Southwestern Tribes Talk Indigenous Rights
April 27, 2012

Tribal leaders from across the Southwest gathered in Arizona this week to discuss how to implement the United Nations Declaration on the Rights of Indigenous People.

The US and many other countries endorsed the Declaration on the Rights of Indigenous People in 2010.

James Anaya is a human rights lawyer who reports to the UN about indigenous people.

Anaya says American Indian tribes have moved from an era of assimilation to an era of recognition. Now he says is the time for an era of realization.

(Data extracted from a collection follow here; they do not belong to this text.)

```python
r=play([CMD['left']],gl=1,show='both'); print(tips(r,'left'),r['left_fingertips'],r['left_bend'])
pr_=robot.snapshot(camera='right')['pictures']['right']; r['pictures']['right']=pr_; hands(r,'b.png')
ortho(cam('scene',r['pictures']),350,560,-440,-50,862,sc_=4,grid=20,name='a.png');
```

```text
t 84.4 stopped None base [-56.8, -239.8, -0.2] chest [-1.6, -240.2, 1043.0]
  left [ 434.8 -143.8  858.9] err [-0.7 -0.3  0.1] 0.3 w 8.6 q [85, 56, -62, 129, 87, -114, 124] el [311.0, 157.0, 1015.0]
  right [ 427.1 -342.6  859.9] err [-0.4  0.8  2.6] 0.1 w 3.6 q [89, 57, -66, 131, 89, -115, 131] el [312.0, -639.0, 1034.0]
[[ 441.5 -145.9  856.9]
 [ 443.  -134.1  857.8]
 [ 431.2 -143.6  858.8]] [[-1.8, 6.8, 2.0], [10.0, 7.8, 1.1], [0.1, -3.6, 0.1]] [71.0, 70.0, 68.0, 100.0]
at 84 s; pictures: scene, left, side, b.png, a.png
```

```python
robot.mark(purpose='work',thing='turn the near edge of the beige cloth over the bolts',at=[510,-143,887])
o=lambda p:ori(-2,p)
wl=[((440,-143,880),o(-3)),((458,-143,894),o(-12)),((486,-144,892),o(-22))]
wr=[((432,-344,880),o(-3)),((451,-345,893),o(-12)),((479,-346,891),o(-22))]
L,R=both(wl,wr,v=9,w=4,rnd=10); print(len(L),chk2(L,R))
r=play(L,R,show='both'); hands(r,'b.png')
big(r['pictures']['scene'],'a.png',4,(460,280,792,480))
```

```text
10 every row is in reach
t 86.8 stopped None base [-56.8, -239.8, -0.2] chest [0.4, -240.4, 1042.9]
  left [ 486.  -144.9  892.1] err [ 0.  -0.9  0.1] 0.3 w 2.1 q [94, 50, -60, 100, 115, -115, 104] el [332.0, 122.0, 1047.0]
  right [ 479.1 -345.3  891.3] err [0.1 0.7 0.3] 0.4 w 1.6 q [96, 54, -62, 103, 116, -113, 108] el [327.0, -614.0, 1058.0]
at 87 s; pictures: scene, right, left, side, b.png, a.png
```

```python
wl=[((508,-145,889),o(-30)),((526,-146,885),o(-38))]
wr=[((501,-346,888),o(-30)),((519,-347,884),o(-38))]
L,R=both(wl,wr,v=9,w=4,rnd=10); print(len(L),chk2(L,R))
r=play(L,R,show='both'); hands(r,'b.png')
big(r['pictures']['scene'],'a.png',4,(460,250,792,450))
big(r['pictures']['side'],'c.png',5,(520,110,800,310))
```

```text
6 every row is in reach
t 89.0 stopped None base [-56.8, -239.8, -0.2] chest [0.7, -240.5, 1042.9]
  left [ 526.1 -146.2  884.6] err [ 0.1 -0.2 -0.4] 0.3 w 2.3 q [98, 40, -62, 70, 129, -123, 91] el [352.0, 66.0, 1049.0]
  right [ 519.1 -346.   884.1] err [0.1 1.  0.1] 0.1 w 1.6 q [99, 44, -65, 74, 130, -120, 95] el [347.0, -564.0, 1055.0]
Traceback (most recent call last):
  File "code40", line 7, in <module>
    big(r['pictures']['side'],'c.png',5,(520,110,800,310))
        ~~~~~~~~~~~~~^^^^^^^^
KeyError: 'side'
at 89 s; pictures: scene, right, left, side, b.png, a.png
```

"The declaration affirms a range of human rights norms that are rooted in the central idea that indigenous peoples have the right to continue to exist as distinct peoples with their own defining cultural identities and institutions and to determine their own destinies under conditions of equality," Anaya said.

As one scholar pointed out at the meeting, the declaration is about cultural survival. Several tribal leaders and members spoke to Anaya about violations of their rights.

"There’s so much suffering that’s still going on. And lots of people don’t realize these things are going on," said Leta Daniel, a member of the Navajo Nation.

Their concerns ranged from clean and abundant drinking water and better living conditions to preserving sacred places, language and artifacts.

Anaya will report his findings and proposals to the human rights council in Geneva in September.